Arts

‘Antlers’ Review: Buck Wild

“Antlers,” a moody muddle by Scott Cooper (“Hostiles”), attempts to do for the wendigo, a man-eating, steroidal, elk-like creature from Algonquin folklore, what “Jaws” did for the great white shark: pare a beast to its protuberances and set it loose on an economically-anxious hamlet where basic human well-being is a luxury.

The setting is a small Oregon coal mining town that looks funereal even before the wendigo stacks up spines like discarded toothpicks. The mine has shuttered, but promises to reopen. In the interim, its abandoned shaft is an irresistible temptation for two destructive forces fated to collide: Frank Weaver (Scott Haze), a local meth maker who cooks in the darkness, and the wendigo, Mother Earth’s vengeful protector. (The film’s go-green ideology appears only in the opening crawl before becoming as forgotten as a T-shirt from Earth Day 1994.)

A cannibal who symbolizes mankind’s appetite for greed and plunder couldn’t be more relevant. In execution, however, “Antlers” isn’t much interested in expanding on its folkloric myth. The wendigo stalks the movie like just another rattle-throat corpse-grinder that yowls and stomps and does its darnedest to trample a path for a sequel. The script, co-written by Cooper, C. Henry Chaisson and Nick Antosca (“Channel Zero”), dwells instead on the miseries of Frank’s oldest son, Lucas (a promising Jeremy T. Thomas), a 12-year-old grappling with the complete destruction of his already fragile home life. Lucas’s English teacher, Julia (Keri Russell), notices that the starved child is scribbling disturbed drawings that demand more attention than the stretched-thin principal (Amy Madigan) is able to give.

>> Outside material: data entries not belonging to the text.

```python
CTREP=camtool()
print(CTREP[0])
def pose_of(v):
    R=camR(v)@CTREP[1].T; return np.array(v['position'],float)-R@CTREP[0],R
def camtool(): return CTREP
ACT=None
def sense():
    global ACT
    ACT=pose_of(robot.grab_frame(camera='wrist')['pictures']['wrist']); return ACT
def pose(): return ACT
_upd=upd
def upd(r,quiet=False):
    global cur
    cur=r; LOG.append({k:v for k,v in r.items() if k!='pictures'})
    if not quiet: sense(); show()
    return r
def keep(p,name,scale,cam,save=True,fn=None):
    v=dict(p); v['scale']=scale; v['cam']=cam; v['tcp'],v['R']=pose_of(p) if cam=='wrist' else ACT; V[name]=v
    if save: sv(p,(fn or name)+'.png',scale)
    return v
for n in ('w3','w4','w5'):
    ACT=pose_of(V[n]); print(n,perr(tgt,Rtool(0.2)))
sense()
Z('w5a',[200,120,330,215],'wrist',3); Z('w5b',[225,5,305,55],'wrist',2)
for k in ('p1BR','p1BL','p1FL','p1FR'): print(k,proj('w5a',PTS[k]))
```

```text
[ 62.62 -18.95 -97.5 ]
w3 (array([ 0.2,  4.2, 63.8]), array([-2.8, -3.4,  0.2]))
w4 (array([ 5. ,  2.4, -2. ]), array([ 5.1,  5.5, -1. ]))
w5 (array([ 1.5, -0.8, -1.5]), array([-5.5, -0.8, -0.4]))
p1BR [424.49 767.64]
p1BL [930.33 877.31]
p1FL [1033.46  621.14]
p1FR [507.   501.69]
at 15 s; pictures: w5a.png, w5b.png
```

Julia has her own history of abuse, conveyed through cryptic flashbacks and Russell’s flatlined frown. The film’s smartest insights come from observing how maltreated children bear their secrets. At the same time, Julia’s brother (Jesse Plemons), the local sheriff, is saddled with speculating that the disemboweled victims were done in by “a bear or cougar or something,” inanities made worse by Cooper’s apparent affection for ponderous dialogue delivery that makes every character speak as though they’re hand-whittling each word.

The film’s self-seriousness is as oppressive as its setting’s monotonous fog. The cinematographer Florian Hoffmeister shoots handsomely, making Boschian ghouls of men in bug-eyed gas masks, yet it gets frustrating that neither he nor Cooper allow anyone to turn on more than one lamp. Despite Julia’s classroom lectures about the purpose of fiction — on Goldilocks: “Is there a moral or lesson in that story?” — “Antlers” itself is merely a jumbled presentation of awful things, the bones of a good idea with none of the meat.

Antlers
Rated R for blood and guts and emotional bludgeoning. Running time: 1 hour 39 minutes. In theaters.